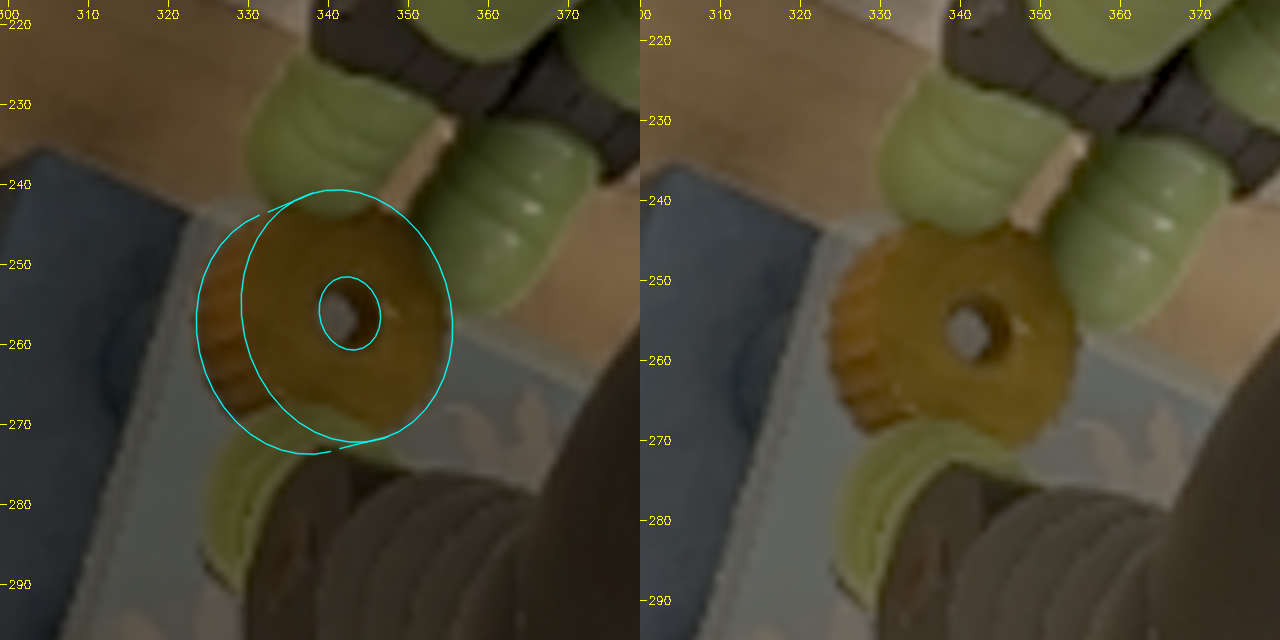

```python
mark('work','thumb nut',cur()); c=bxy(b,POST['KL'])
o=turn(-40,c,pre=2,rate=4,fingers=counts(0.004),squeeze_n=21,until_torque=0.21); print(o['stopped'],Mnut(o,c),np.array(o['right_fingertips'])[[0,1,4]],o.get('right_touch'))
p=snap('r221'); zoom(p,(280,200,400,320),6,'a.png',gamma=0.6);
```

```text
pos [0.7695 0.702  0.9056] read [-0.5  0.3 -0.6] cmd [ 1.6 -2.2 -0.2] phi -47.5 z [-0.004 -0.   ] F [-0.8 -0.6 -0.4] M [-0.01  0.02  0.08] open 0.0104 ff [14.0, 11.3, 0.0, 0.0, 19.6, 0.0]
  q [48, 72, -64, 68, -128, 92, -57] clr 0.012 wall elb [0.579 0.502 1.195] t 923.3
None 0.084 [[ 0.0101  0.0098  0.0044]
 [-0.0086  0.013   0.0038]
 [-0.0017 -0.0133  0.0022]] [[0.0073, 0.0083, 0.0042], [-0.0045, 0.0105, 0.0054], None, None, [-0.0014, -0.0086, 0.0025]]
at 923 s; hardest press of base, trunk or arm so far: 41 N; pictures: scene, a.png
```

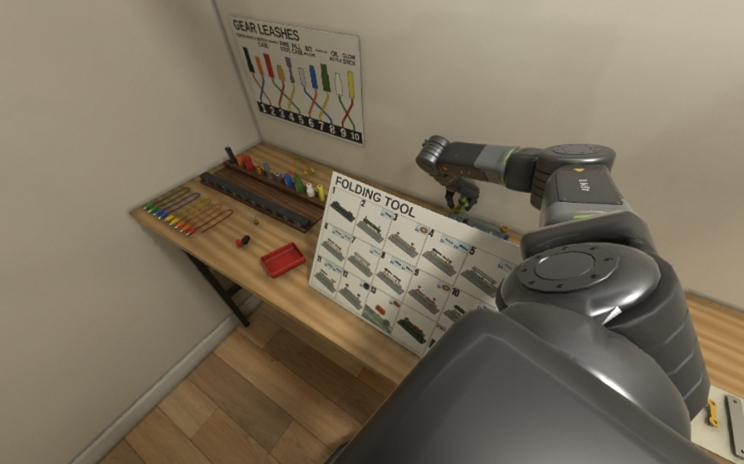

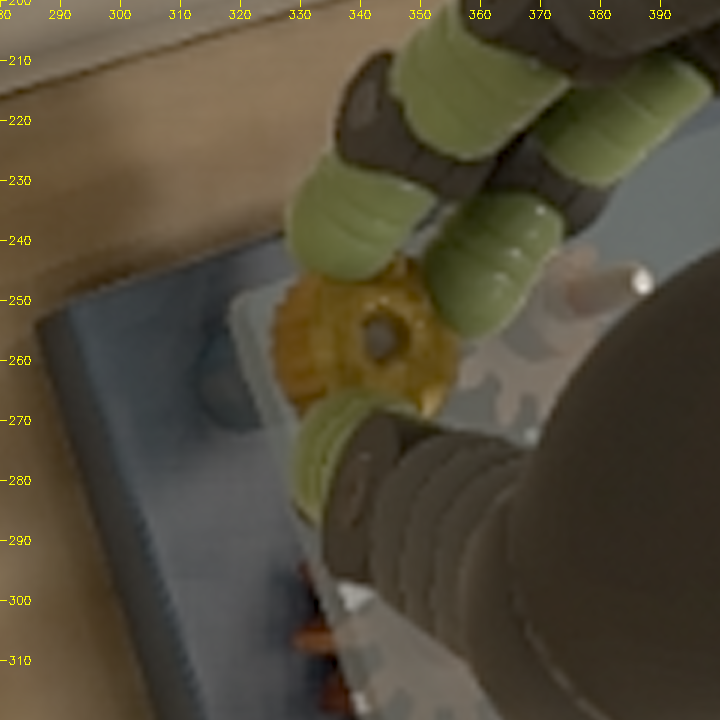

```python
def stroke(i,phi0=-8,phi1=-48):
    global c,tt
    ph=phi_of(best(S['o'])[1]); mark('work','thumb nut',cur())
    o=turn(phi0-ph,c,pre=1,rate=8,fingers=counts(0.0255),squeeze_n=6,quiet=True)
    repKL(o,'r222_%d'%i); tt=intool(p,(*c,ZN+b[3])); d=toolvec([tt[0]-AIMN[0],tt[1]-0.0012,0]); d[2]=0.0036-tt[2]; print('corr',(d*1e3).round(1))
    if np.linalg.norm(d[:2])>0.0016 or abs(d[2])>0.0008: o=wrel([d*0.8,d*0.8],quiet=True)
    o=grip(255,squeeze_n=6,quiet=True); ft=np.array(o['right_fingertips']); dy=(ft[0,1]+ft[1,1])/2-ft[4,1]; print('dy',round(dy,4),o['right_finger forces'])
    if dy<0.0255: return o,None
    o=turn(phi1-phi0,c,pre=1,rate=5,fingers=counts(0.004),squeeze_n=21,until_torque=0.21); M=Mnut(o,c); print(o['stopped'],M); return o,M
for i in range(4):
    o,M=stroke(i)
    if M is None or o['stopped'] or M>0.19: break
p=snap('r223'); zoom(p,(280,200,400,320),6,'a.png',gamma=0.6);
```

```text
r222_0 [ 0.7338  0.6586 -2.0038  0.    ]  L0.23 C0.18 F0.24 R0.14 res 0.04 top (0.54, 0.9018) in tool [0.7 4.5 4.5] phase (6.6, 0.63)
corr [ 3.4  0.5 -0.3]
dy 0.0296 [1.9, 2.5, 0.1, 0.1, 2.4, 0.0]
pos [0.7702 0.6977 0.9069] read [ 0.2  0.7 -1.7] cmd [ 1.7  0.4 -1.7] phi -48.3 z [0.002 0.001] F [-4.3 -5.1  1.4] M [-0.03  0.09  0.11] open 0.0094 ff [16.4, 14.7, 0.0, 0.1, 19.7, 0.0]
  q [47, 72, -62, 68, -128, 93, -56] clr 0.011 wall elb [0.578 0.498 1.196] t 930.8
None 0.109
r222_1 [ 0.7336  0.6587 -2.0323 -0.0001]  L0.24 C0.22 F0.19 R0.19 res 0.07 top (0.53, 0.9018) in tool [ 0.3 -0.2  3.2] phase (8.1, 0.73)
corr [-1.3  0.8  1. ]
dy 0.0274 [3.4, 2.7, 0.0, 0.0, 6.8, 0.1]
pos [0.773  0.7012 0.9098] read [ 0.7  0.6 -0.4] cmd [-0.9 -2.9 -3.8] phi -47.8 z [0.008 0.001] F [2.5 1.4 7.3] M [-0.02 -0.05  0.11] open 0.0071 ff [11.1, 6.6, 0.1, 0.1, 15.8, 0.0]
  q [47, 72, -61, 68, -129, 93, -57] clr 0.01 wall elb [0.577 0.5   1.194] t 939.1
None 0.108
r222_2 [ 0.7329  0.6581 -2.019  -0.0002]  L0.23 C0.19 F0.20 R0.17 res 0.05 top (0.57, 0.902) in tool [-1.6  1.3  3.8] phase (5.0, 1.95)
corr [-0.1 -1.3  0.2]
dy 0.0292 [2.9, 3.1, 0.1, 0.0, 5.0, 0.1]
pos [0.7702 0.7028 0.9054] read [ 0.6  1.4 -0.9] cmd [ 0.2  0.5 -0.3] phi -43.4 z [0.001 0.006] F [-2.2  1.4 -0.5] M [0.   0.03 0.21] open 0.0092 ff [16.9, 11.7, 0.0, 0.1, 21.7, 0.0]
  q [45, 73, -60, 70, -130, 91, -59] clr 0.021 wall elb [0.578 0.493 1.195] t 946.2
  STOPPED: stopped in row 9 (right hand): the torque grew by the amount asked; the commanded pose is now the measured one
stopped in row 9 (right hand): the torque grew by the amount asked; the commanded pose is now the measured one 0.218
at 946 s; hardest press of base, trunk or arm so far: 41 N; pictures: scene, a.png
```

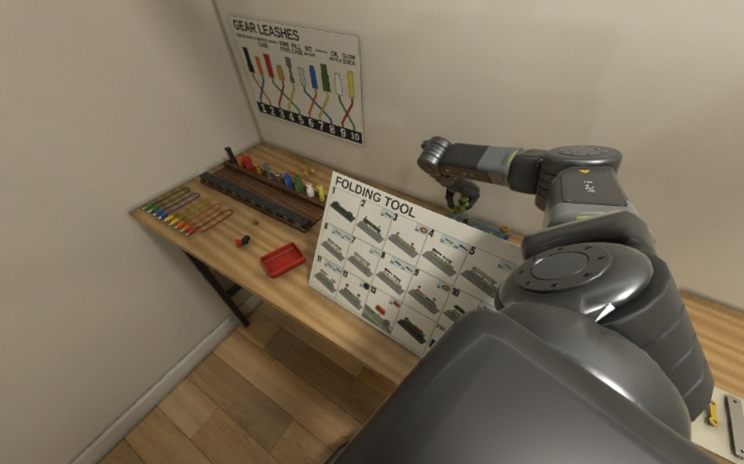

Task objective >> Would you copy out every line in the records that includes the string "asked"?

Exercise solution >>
  STOPPED: stopped in row 9 (right hand): the torque grew by the amount asked; the commanded pose is now the measured one
stopped in row 9 (right hand): the torque grew by the amount asked; the commanded pose is now the measured one 0.218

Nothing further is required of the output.